Às vezes leve e até engraçado, “A Verdadeira Dor” nos conduz a um passeio cheio de revelações , quando dois jovens judeus buscam, numa viagem concreta, reatar os laços com a história da família, seja pela homenagem à memória da avó recentemente morta, seja pela tentativa de superação – ou não – de uma dor que extrapola os vínculos familiares deles para mostrar seu pertencimento à história da humanidade.

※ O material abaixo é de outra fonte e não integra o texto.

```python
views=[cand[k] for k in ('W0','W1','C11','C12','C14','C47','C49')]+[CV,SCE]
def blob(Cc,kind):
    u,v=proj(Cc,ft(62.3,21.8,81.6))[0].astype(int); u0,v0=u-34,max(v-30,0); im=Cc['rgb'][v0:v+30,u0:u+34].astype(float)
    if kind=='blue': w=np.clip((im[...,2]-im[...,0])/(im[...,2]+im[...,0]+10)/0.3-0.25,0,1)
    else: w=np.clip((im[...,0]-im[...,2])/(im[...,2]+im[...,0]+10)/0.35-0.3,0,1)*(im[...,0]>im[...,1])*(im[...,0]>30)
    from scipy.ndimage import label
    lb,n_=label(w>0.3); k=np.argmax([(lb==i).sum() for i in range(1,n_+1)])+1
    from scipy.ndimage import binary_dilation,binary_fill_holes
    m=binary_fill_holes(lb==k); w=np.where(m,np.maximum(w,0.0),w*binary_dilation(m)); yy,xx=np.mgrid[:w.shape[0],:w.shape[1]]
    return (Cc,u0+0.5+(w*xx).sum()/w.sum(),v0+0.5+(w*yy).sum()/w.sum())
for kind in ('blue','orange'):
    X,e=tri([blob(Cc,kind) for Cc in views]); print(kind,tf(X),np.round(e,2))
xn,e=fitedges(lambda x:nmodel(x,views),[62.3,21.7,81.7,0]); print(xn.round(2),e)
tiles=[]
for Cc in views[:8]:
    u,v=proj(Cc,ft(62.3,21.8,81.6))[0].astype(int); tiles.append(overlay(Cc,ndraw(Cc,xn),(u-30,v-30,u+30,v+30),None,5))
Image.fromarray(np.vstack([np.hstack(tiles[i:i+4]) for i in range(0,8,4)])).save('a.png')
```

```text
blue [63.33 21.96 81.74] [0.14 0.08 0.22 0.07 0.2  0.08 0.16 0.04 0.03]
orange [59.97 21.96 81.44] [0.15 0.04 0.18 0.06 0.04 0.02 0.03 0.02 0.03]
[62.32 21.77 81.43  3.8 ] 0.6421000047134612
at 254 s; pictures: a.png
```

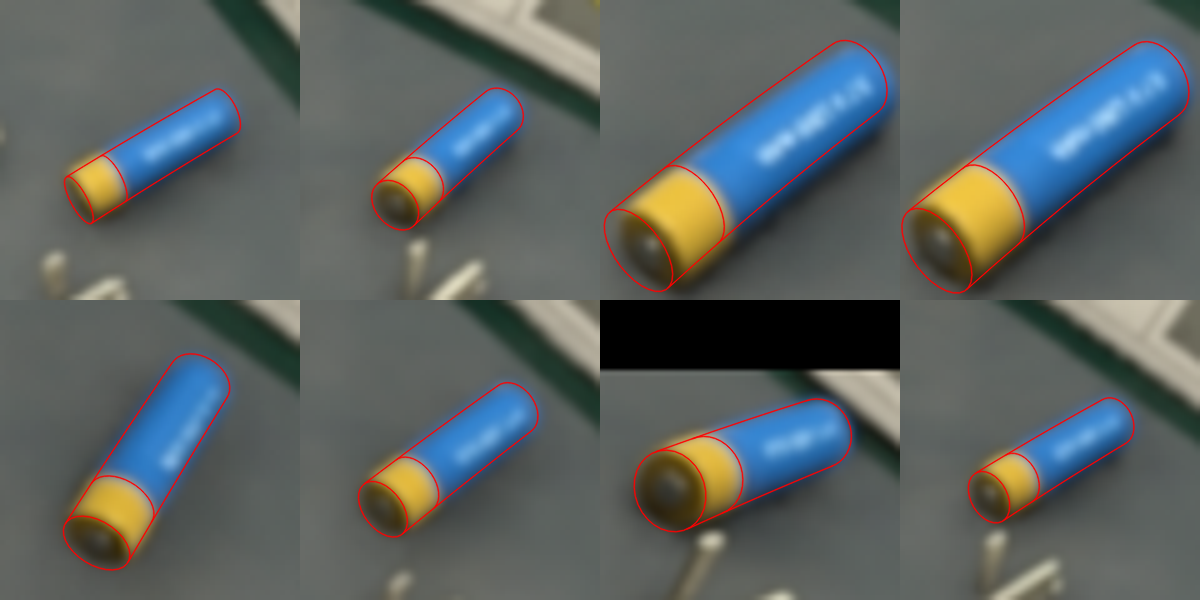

O cinema, com toda a razão, tem tido nos temas referentes ao Holocausto, uma quantidade significativa de filmes importantes, que tocam nessa ferida de forma contundente, para que ela nunca se feche, e o mundo fique sempre atento para impedir que tal monstruosidade volte a acontecer. O perigo existe . Recentemente, através do brilhante “Zona de Interesse”, Oscar de Melhor Filme Internacional e Melhor Som de 2024, vimos uma história que mostrava com crueza, sem exibição de cenas violentas, a banalização do mal. Bom rever também o polonês “Ida”, Oscar de Melhor Filme Internacional em 2015, bem como o clássico “A Lista de Schindler”, de Spielberg, e “A Vida é Bela”, o italiano que tirou o Oscar do Brasil em 1999, quando “Central do Brasil” concorria. Graças a filmes como esses, e como “A Verdadeira Dor”, deste ano, um assunto tão doloroso, mas que deve ser permanentemente discutido, atinge milhões de pessoas em todo o mundo, fortalecendo um alerta que não pode ser desligado.

A Verdadeira Dor (The Real Pain) – Longa de Jesse Eisenberg, indicado ao Oscar de melhor Roteiro Original, e com Kieran Culkin, indicado a Melhor Ator Coadjuvante. Em cartaz nos cinemas.